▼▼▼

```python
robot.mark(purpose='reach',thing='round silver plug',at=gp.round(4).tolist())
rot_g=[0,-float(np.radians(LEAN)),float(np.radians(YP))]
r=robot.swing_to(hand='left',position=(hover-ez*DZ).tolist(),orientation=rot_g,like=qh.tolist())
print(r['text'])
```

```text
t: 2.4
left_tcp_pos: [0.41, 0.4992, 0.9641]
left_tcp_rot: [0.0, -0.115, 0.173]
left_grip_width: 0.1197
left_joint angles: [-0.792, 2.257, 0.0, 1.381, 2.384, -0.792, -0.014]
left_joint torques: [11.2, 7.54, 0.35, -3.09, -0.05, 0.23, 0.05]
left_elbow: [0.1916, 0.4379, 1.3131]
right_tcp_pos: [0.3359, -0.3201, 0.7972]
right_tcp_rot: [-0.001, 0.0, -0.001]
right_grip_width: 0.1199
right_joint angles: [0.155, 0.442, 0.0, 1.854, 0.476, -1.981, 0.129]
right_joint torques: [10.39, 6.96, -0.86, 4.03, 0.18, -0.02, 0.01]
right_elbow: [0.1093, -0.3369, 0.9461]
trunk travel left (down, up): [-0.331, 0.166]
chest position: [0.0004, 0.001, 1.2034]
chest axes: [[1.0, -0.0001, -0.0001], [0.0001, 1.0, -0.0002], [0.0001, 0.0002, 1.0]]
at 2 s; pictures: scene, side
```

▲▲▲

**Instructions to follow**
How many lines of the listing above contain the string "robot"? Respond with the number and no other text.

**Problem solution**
2